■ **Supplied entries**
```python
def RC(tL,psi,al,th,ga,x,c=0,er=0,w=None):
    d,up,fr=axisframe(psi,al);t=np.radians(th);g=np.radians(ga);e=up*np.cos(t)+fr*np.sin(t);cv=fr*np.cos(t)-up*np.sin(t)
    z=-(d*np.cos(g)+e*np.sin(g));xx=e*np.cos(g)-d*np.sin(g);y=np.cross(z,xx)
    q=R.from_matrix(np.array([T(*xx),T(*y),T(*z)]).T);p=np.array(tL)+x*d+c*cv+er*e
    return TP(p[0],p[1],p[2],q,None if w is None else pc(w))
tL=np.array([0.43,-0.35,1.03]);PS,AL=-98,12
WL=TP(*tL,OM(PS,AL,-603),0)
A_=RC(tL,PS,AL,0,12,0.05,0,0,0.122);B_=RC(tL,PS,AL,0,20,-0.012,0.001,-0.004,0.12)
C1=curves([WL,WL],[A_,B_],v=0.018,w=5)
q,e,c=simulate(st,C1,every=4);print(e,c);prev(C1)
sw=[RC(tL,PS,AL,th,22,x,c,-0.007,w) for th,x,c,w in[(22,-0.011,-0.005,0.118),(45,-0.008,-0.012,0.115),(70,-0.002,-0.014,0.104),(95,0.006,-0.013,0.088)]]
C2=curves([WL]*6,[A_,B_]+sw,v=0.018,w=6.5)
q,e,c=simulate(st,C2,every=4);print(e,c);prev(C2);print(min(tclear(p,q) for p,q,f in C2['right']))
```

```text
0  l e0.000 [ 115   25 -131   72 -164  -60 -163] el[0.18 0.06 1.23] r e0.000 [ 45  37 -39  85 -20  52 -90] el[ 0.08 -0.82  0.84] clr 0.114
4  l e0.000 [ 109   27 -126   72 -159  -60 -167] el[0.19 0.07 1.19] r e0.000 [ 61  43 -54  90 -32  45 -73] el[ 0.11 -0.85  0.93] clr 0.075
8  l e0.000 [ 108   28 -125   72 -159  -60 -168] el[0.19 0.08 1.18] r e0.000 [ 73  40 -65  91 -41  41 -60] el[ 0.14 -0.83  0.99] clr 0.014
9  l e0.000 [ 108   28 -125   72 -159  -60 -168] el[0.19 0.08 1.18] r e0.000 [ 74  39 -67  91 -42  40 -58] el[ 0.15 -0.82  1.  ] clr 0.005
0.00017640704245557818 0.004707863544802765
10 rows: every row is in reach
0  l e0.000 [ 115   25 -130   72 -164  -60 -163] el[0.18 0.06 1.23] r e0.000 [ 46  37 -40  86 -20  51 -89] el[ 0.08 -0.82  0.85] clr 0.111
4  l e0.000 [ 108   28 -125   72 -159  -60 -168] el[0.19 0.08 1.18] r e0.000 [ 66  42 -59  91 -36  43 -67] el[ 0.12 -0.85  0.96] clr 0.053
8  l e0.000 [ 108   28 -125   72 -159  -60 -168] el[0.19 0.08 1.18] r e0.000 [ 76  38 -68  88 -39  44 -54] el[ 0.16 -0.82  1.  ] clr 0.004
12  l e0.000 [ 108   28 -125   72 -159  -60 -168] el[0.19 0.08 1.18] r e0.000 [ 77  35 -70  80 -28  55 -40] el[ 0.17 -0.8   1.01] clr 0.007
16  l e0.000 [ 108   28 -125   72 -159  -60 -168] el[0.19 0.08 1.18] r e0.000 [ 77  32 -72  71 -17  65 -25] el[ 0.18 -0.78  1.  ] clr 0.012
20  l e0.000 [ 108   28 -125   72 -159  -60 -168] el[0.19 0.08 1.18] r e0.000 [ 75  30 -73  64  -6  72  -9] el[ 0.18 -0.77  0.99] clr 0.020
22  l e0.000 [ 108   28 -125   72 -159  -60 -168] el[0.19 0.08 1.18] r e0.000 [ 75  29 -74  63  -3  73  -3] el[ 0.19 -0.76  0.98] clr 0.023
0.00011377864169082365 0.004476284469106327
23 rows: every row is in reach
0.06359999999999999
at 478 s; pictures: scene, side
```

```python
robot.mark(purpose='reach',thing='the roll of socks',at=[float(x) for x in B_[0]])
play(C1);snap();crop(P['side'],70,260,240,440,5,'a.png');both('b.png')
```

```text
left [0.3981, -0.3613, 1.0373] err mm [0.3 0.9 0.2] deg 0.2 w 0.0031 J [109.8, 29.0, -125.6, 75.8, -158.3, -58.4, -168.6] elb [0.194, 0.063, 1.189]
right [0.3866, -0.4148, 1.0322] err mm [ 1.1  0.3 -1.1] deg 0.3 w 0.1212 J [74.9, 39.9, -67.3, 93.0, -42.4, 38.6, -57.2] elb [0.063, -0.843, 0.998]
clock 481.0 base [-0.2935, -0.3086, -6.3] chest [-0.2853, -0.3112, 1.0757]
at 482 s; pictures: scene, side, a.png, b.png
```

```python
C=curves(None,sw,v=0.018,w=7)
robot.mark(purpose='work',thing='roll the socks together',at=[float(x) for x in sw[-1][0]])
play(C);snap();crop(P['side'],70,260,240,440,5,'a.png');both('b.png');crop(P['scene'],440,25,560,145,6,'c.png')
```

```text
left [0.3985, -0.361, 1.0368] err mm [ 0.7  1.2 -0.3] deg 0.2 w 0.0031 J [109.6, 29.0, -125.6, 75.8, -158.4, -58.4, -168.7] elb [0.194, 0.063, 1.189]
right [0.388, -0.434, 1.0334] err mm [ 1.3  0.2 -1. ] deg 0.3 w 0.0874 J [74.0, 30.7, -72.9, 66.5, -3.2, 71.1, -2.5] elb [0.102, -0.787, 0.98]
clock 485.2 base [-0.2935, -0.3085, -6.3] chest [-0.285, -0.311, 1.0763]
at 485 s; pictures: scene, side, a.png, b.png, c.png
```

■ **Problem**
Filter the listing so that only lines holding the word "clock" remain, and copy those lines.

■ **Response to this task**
clock 481.0 base [-0.2935, -0.3086, -6.3] chest [-0.2853, -0.3112, 1.0757]
clock 485.2 base [-0.2935, -0.3085, -6.3] chest [-0.285, -0.311, 1.0763]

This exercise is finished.